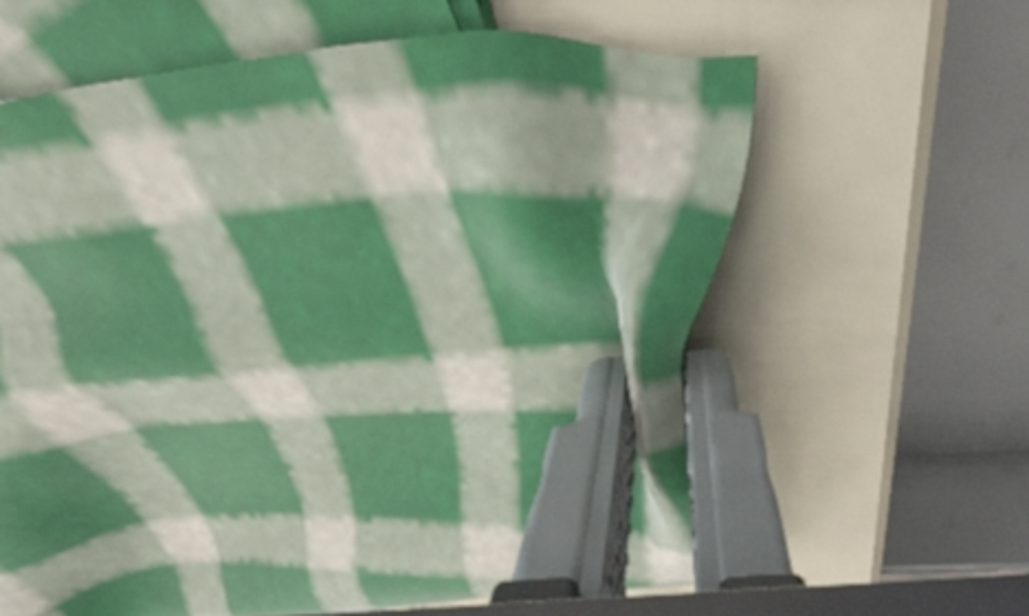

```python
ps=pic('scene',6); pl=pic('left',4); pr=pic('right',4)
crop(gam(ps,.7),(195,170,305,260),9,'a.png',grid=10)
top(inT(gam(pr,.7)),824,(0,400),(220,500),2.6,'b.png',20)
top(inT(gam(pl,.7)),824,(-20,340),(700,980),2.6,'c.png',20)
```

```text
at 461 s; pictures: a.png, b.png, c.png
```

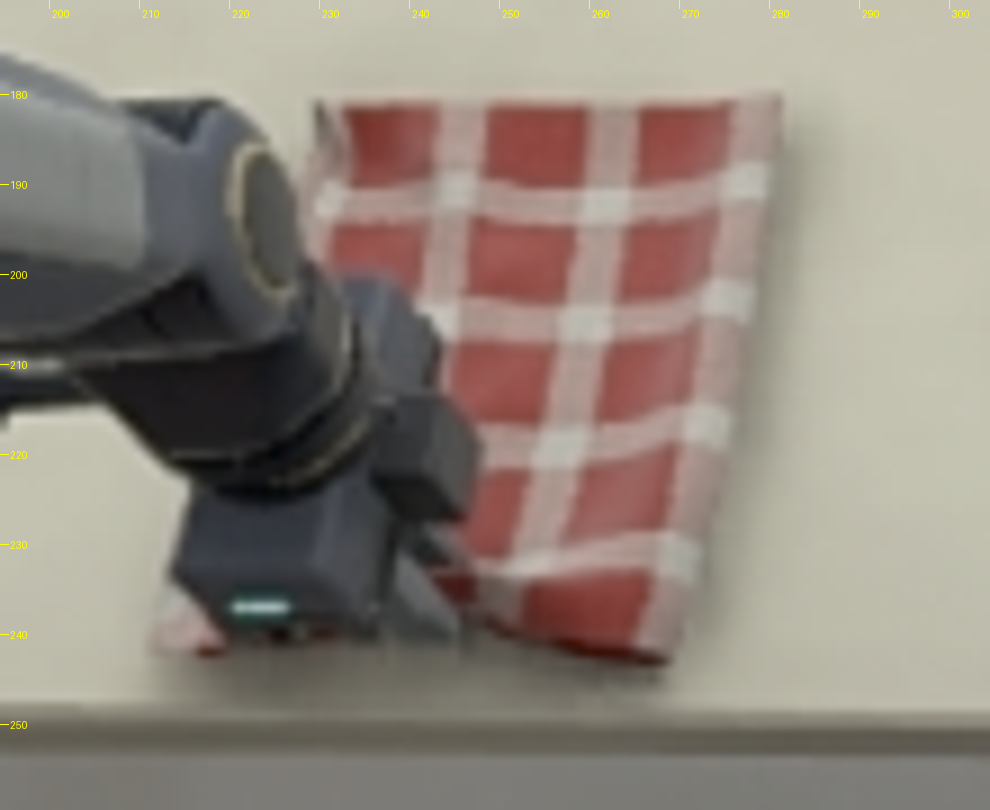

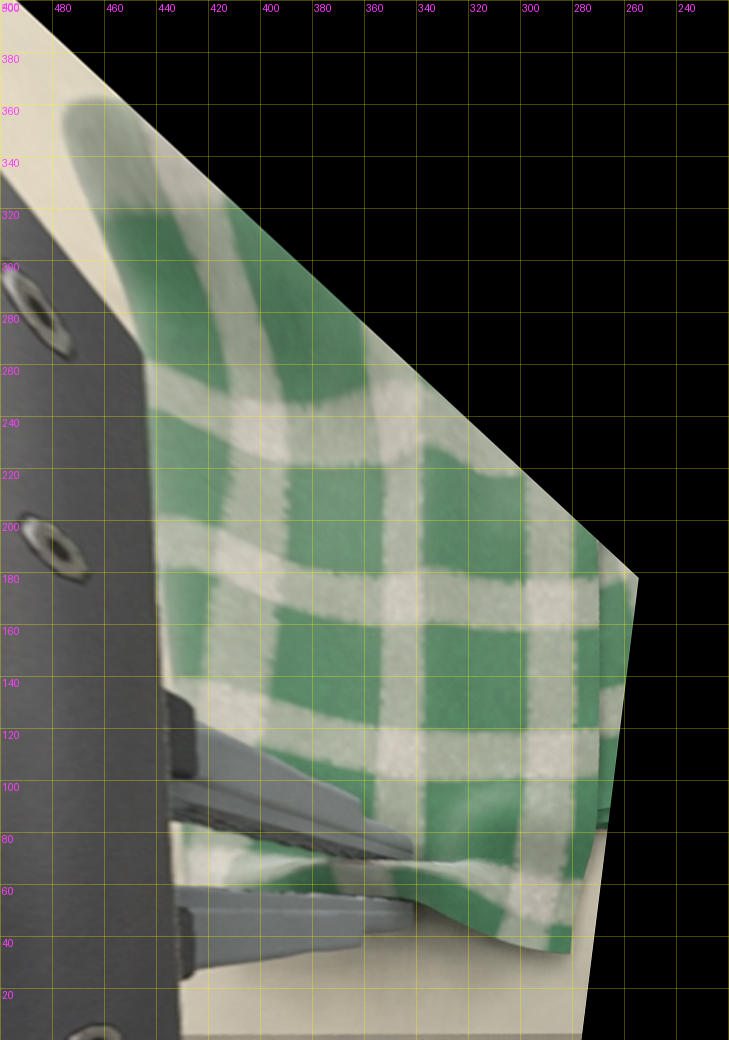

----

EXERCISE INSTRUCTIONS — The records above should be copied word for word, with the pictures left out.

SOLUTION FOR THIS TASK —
```python
ps=pic('scene',6); pl=pic('left',4); pr=pic('right',4)
crop(gam(ps,.7),(195,170,305,260),9,'a.png',grid=10)
top(inT(gam(pr,.7)),824,(0,400),(220,500),2.6,'b.png',20)
top(inT(gam(pl,.7)),824,(-20,340),(700,980),2.6,'c.png',20)
```

```text
at 461 s; pictures: a.png, b.png, c.png
```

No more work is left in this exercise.